Drake and James claim that while they (and Carol) were in the park,
External Quote:
...watching the glowing mass, a small car stopped and four young men, about 18 years old, asked if they had seen "that thing fall out of the sky," after which they drove away
Again, these four young men have never come forward or otherwise been identified. They are known only from the Drake/ James account. How does Drake know the car is foreign? He doesn't state a make or easily identifiable model (Beetle, Mini. Fiat 500).
Having been asked the above question, it doesn't seem to occur to the Drakes or James to say "Yes, we think this is it". And the young men don't stop to look at the "...glowing orange blob with a bluish crystalline substance in its center" that "looked like a great big sparkler." Not even a "Cool, dude!" They just drive off, presumably on Big Lake Road.

Anyway, Drake calls the fire department:
External Quote:
The call was given to Jack Moore, Assistant fire chief for the Council Bluffs fire department, who responded in his personal fire car. No fire-fighting crews were required, however, while the police, who had intercepted the call, dispatched a cruiser car to the scene, driven by Assistant chief Moore. He requested an officer from the Identification section to join him with a camera to photograph the material that was "running, boiling down the edges of the levee. The center of it was way too hot to touch."
Nolan, Vallee et al., my italics.
Likely another Nolan, Vallee et al. error, unless both the local fire and police departments have each sent an Assistant Chief Moore.
External Quote:
Officer Dennis Murphy arrived and took several pictures with both a Polaroid color camera and a 35 mm SLR camera
Ah. Dennis Murphy (no other police officers, certainly no Assistant Chief Moore) is mentioned in Vallee's 1998 paper, PDF attached in OP.
The somewhat confusing passage makes most sense, I feel, if Jack Moore requested a police officer with a camera, and Murphy (good name for a US policeman!) attended; the quoted description of the material is from Moore.

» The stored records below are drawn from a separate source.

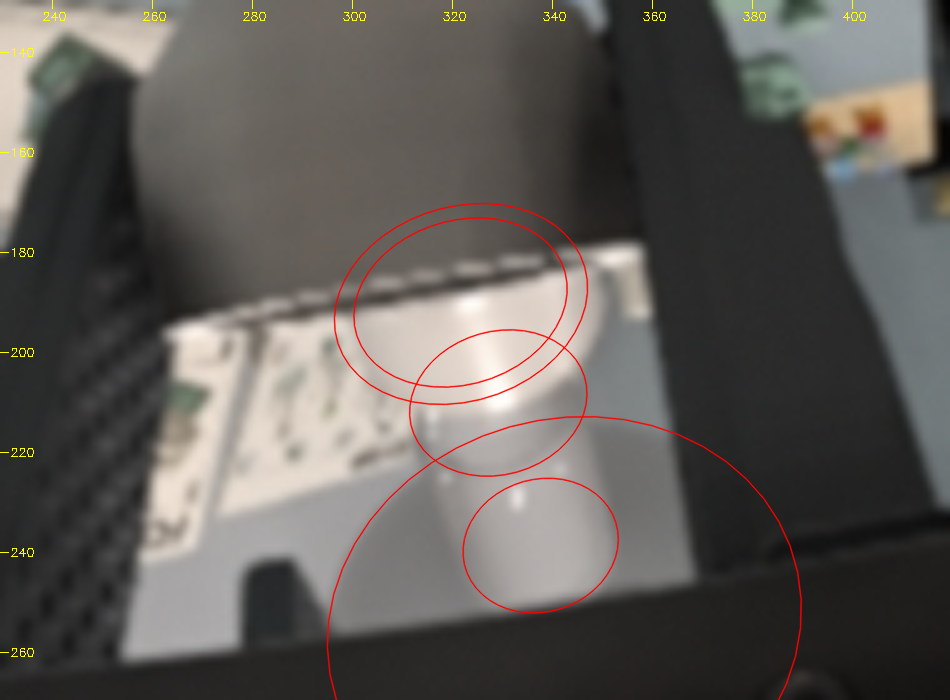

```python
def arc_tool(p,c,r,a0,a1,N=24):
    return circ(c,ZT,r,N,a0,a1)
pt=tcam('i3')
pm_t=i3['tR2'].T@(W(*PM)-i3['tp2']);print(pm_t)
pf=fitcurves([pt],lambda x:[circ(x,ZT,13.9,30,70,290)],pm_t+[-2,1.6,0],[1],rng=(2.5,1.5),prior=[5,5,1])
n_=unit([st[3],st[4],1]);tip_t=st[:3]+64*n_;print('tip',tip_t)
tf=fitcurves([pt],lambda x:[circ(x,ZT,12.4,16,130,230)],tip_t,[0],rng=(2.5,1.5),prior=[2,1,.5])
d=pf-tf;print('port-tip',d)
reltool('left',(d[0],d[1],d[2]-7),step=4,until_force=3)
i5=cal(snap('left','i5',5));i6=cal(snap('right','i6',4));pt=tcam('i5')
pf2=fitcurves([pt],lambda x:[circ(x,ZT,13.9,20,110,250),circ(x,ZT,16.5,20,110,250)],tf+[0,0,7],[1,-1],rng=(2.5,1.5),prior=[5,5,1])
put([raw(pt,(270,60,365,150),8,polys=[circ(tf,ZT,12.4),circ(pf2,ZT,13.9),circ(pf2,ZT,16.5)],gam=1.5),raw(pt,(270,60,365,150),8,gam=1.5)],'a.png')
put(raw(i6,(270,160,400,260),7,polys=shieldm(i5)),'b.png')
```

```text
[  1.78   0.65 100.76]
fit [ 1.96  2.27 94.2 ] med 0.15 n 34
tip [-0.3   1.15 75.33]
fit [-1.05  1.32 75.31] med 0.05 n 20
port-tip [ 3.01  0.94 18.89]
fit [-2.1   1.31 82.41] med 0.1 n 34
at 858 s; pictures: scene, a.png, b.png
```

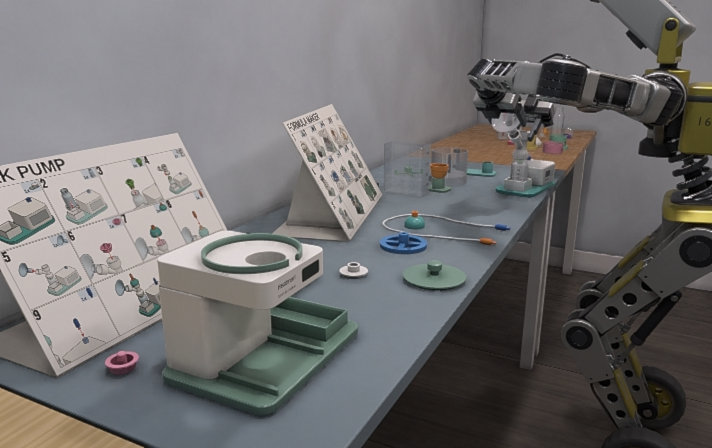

By all accounts Jack Moore is puzzled (impressed?) by what he sees. There is a minor grass fire associated with the burning/ melted material, which does not require further fire department involvement.
There is precious little (read: none, AFAIK) further police involvement either.

My suspicion is:

It's December 1977. The big thing in cinema is Close Encounters of the Third Kind, opening that very weekend at theatres across the US. Maybe in Council Bluffs.

Kenny Drake drove to Big Lake Park with his nephew. No Carol, whose presence was invoked to make the subsequent claims somehow more credible.

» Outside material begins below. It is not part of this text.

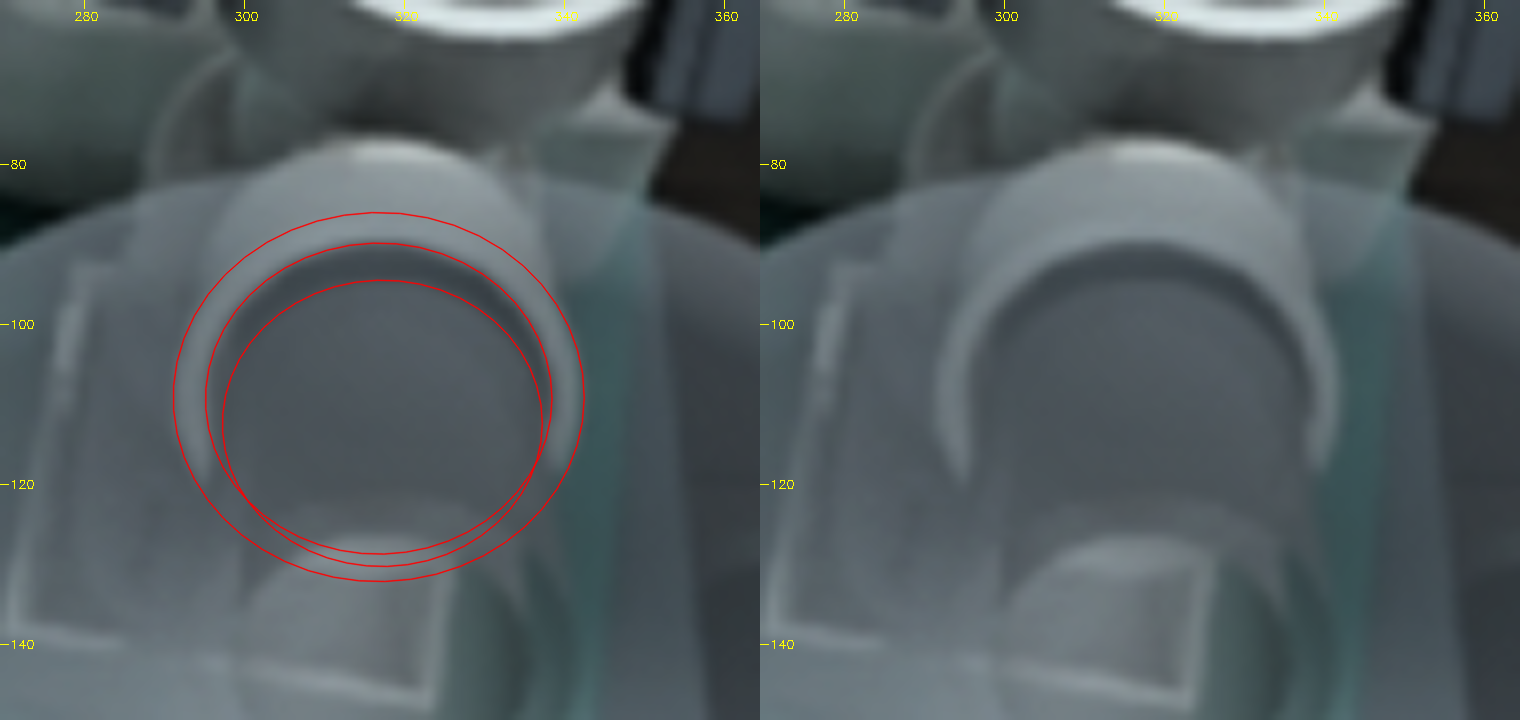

He tips approximately 35-55 pounds (15.9-25.0 kg) of fine metal scrap and thermite onto the ground on the north side of the levee, and lights it. It is possible all the material was an improvised thermite.
The pie charts in Nolan, Vallee et al. might support this if they are broadly indicative of the relative amounts of material present in the (inhomogeneous) subsamples, although this is questionable, see OP.
Some trace elements possibly detected by Kayser (University of Iowa at Ames) and Nolan, Vallee et al. might be explained by the inclusion of a small volume of electrical/ electronic component scrap, again discussed in the OP.
Although by no means impossible, slag containing small amounts of tungsten and tantalum, maybe germanium, in a mass composed mainly of similar-ish quantities of aluminium, iron and silicon would be quite exotic, I think; what was being smelted?

There's no small foreign car with four young men, no-one sees Drake and James.

Drake and James drive to the Richman Gordman Store.
Drake 'phones the fire department. He says he, his wife and nephew saw something fall etc. etc. etc.
(The description of the burn itself, including the "great big sparkler", is honest; it describes ignited, reacting thermite).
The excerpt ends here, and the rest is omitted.